Strikes and agriculture
Given the failed negotiations between the Chilean government and the unions, it was announced that the strike of civil servants would be extended until Thursday, meaning that there have already been three weeks in a row of strikes and marches. This strike is taking a toll on the country as a whole, and especially on the fruit sector, as the work of Customs and the SAG (Agricultural and Livestock Service), which are important offices for the trade of fresh fruit abroad, has been seriously affected.

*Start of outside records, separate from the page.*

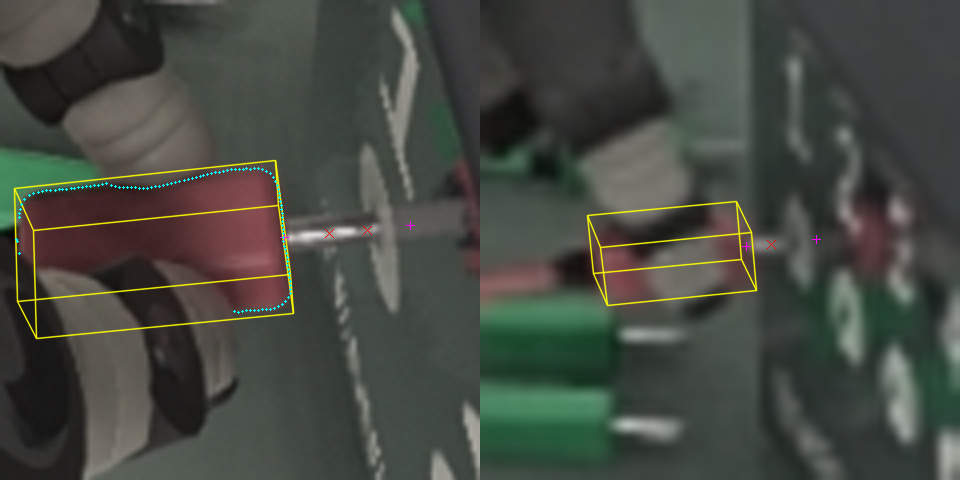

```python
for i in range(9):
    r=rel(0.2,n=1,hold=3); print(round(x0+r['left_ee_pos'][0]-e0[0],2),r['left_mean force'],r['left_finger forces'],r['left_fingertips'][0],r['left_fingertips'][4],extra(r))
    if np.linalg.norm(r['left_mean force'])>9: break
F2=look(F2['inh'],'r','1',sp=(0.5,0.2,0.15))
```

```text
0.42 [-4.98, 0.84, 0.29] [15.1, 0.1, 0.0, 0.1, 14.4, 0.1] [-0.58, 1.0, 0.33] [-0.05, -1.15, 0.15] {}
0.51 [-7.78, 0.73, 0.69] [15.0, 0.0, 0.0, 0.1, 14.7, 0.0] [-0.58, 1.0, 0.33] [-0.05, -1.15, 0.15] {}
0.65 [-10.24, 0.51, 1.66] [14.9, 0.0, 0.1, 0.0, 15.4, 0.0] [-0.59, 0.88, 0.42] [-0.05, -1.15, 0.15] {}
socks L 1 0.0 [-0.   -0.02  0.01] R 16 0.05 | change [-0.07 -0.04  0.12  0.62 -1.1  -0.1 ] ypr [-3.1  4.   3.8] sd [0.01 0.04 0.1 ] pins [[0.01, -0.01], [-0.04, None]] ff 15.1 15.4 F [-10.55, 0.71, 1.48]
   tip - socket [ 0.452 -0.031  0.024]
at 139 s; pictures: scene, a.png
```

Luis Schmidt during his speech at PMA Fruittrade 2016

"Fortunately, it is a partial strike, but these delays have been negatively affecting the quality and flow of exports. If we take into account that the cherry, blueberry, nectarine and apricot campaigns are currently in full swing in Chile, the problems with the delivery to ports and the delays in customs and the export process are causing enormous economic damage for all parties involved in this process," affirmed Luis Schmidt, president of Fedefruta.

Damage to reputation, a bigger problem than economic losses
Highlighting the damage that this situation could cause to the cherry market, since 85% of the fruit is intended for China, Schmidt said: "We are losing out, because while a box of cherries costs about 200 dollars when shipped by air, by resorting to other modes of transportation, such as maritime shipments, the price can drop to about 50 dollars. In any case, this is not the biggest problem, but the extent to which the situation could affect our reputation as a reliable and serious country, which would have a much more destructive impact than the economic losses we are suffering at the moment."

Luis Schmidt in conversation with the president of Chile

"I ask for good sense and for the problem to be solved as soon as possible, for the good of the country. What if, as we already saw in the past, these mobilizations took a toll on other sectors, such as our ports? It would have a broad-spectrum impact, since 92% of Chile's international trade is carried out by sea. We need to adopt preventive measures. It is necessity for us to have a law that strictly regulates the rules for perishable products, so that the trade of these products cannot be affected," concluded the president of the association.